Я ничего не отрицал, даже убийства Жандра. Не все ли равно! Уже и за действительные мои преступления я был обречен на повешение. Приговор мне сообщили сейчас же. Когда его читали, Вацек смотрел на меня и улыбался.
Я сказал палачам:
— Все преступления я повторил бы! Они за отчизну, а виселица для нас перестала быть позором.
Потом я повернулся к Вацеку и крикнул:
— Будь проклят, предатель!
У меня отчаянно болела голова, и с утра я чувствовал страшный озноб.
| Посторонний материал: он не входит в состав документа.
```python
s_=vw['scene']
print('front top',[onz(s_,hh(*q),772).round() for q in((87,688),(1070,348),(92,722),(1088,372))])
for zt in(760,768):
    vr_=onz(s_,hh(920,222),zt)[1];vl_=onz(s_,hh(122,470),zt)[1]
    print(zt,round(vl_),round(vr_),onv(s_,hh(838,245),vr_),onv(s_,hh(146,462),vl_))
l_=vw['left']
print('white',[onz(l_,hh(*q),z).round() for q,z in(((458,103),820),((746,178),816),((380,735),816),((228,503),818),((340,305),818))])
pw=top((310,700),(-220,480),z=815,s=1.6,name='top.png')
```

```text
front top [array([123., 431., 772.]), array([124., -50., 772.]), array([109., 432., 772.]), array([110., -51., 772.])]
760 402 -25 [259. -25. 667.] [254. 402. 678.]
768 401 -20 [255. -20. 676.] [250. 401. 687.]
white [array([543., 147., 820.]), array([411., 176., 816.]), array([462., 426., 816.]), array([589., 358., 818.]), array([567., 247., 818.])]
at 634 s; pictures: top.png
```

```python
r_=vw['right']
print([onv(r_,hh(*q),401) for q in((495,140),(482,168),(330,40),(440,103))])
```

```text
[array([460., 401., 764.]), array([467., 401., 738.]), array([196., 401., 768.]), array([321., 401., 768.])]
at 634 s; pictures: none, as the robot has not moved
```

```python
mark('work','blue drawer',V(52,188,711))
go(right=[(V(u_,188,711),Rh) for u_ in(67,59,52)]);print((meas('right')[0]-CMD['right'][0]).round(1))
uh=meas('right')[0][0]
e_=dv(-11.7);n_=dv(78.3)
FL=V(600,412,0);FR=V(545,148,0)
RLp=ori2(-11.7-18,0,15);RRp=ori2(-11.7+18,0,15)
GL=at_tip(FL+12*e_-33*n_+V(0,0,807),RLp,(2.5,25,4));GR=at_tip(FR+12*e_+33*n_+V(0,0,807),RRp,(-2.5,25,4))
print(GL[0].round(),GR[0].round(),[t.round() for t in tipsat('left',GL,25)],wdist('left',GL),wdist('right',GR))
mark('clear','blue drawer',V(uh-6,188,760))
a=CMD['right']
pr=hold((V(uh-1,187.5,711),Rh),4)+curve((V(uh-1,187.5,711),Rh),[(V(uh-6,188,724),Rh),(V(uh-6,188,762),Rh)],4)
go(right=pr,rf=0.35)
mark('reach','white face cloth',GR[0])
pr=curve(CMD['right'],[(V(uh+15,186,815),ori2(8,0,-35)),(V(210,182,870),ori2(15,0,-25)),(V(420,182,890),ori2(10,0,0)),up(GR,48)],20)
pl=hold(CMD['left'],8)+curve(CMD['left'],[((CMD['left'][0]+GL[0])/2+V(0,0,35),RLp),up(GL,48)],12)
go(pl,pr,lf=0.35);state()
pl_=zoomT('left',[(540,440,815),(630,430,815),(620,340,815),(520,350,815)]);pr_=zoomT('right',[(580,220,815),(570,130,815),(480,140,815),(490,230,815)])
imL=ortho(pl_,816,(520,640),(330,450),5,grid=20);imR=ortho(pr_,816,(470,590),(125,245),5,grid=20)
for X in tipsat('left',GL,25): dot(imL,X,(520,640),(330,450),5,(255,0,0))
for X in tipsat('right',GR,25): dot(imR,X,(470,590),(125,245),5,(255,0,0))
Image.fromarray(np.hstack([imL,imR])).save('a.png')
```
Сидел на нарах и думал, как буду болтаться на виселице с высунутым языком и вытаращенными глазами.
Спрашивал тишину: неужели Ядвига спасла меня, чтобы я умер на виселице? Потом вспомнил декабристов и Чарномского…
Перед вечером ко мне в камеру пришел ксендз — предложил помолиться и отпустить грехи. Я оттолкнул его и сказал:
— У меня нет грехов. А в бога я не верю. Может быть, его нет вообще. А если и есть, он вовсе не таков, как вы учите. Он допускает, чтобы люди так мучились. Он своего собственного сына отдал на растерзание.
А вы его хвалите. Его нужно проклясть! Если он всемогущ, то не благ, а если благ, то не всемогущ!
Больше я ничего не помню, кроме испуганных глаз ксендза и отчаянной головной боли.
Было раннее утро, когда я открыл глаза и с трудом повел ими. Мои пальцы казались пудовыми. И я сам казался себе ужасно длинным и тяжелым, несмотря на то, что лежал в постели.
Сверх одеяла я был покрыт шинелью — все равно коченел.
В три окна проникал тусклый свет. Кровати стояли в этой комнате в два ряда, вдоль стен. На каждой кто-то лежал.
«А где же виселица?» — вспомнил я, приподняв голову, но она упала на подушку, жесткую как камень.